BROWN & ANOR (JOINT ADMINISTRATORS OF LOANWELL LTD) v STONEGALE LTD (2016)

A company (C1) and its director (J) appealed against a decision ([2015] CSIH 12, 2015 S.C.L.R. 619) that the dispositions of four properties to them amounted to “gratuitous alienations” for the purposes of the Insolvency Act 1986 s.242.

The dispositions had been made by a group of three companies (G) controlled by J’s father (S). They were made nine months before G went into administration and the respondents, G’s joint administrators, had challenged them on the basis that there had been no consideration for them. The relevant properties were four of five properties owned by G, in relation to which a bank held securities.
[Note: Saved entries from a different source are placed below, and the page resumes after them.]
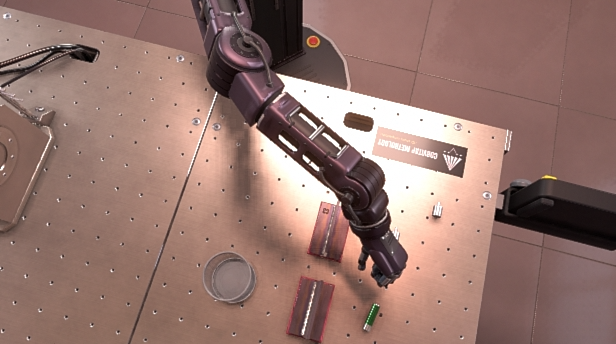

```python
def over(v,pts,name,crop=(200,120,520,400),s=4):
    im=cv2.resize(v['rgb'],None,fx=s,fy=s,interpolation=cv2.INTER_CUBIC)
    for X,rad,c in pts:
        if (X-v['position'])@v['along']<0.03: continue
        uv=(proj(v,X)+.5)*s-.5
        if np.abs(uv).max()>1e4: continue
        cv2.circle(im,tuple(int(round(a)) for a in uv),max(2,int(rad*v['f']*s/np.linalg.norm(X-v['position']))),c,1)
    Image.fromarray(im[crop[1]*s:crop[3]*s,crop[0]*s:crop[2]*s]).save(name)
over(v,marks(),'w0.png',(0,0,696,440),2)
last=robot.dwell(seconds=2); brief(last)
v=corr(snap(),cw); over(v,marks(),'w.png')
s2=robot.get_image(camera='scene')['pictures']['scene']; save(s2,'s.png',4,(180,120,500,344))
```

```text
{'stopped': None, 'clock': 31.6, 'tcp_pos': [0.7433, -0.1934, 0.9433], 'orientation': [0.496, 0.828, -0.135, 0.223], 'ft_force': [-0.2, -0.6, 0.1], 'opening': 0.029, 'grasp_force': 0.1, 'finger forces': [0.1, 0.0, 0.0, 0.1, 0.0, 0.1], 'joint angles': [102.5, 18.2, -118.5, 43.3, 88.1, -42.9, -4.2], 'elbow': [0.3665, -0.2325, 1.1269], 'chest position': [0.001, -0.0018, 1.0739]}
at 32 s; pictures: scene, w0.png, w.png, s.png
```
The fifth property, 278 Glasgow Road, had been valued at £762,000 and S disponed it to another company (C3) owned by him, recording consideration of £762,000 in the deed. On the same day, C3 disponed the property to another company (C2) for £2,467,500. G asked the bank to release all five properties from the bank’s securities and gave the sale price of 278 Glasgow Road as £762,000. They also gave sale prices for the other four properties, giving the impression that sales had been agreed in respect of all of them, with a total sale price of £2,414,000. They transmitted £2,414,000 to the bank, which discharged the securities. Having secured release of the bank’s securities, G disponed the remaining four properties, three of them to C1 and one to J. The dispositions recorded that consideration had been paid in accordance with the figures given to the bank. In reality, nothing was paid, except in relation to 278 Glasgow Road. The following year, J disponed the property which had been transferred to him to a third party for £125,000. The Lord Ordinary found that C3 was involved in the matter only to provide a short-lived intermediary between G and C2 and that the bank had been misled into treating the funds which it had received as the sale price of all of the properties. The Lord Ordinary set aside the three dispositions which had been made to G and ordered J to repay the £125,000 which he had received for the sale of the fourth property. The Extra Division of the Inner House upheld that decision.
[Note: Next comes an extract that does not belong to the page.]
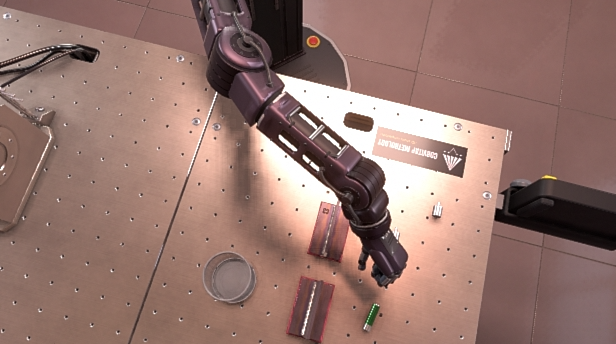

HELD: The gratuitous nature of the four alienations had been clearly explained by the Lord Ordinary. Before the various conveyances, G had owned five properties. A bargain had been made for the sale of one of them for the sum of £2.4 million. After the sale was completed, that money was transferred to the bank in reduction of G’s borrowings and the companies retained the other four properties, valued at £1.525 million. Those properties were then conveyed to J and C1, with G receiving nothing in return. There was no reciprocity between those disposals and the earlier payment made to the bank. The purpose and effect of those transactions was to divert assets away from G’s creditors, which was exactly what s.242 was intended to prevent. It was plain and obvious that they were gratuitous alienations (see para.17 of judgment).